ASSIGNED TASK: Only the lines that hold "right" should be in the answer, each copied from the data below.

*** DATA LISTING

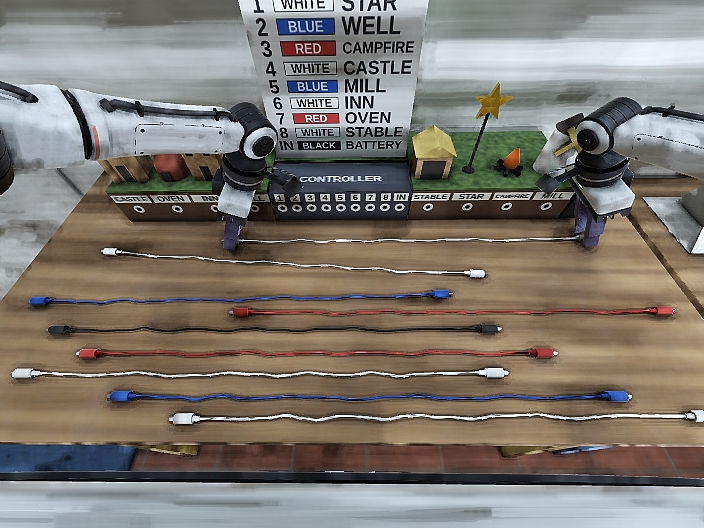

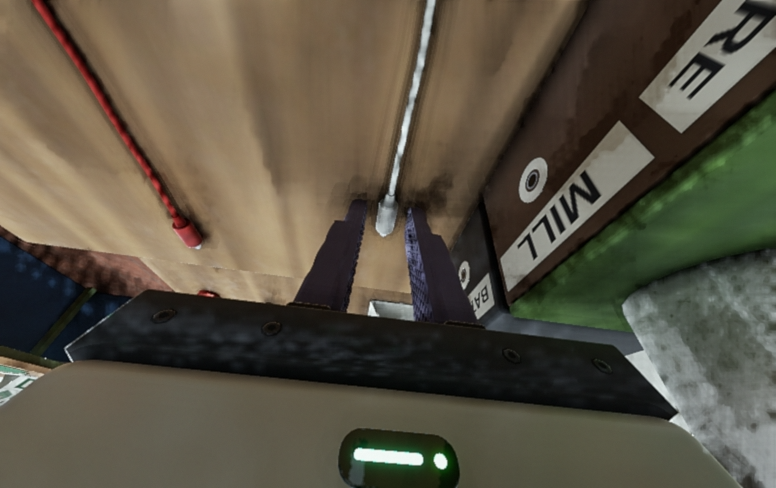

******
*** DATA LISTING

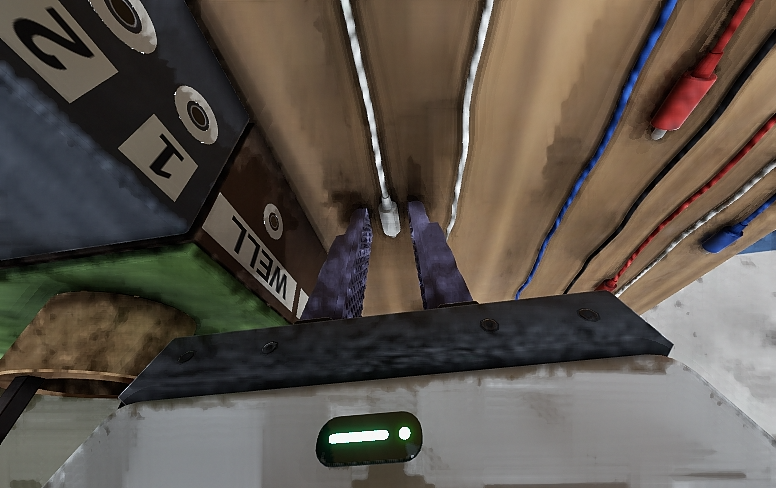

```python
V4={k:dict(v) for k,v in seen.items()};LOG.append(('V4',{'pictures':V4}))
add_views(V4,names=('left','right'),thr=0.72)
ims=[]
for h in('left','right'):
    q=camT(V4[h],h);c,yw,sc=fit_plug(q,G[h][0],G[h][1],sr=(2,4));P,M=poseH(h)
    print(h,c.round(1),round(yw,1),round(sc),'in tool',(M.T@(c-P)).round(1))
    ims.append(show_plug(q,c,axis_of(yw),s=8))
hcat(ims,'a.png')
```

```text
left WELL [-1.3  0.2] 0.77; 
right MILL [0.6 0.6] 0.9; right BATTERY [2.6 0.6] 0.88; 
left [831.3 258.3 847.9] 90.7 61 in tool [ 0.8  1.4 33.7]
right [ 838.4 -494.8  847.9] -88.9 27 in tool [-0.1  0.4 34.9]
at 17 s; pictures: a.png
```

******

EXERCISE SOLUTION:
add_views(V4,names=('left','right'),thr=0.72)
for h in('left','right'):
right MILL [0.6 0.6] 0.9; right BATTERY [2.6 0.6] 0.88; 
right [ 838.4 -494.8  847.9] -88.9 27 in tool [-0.1  0.4 34.9]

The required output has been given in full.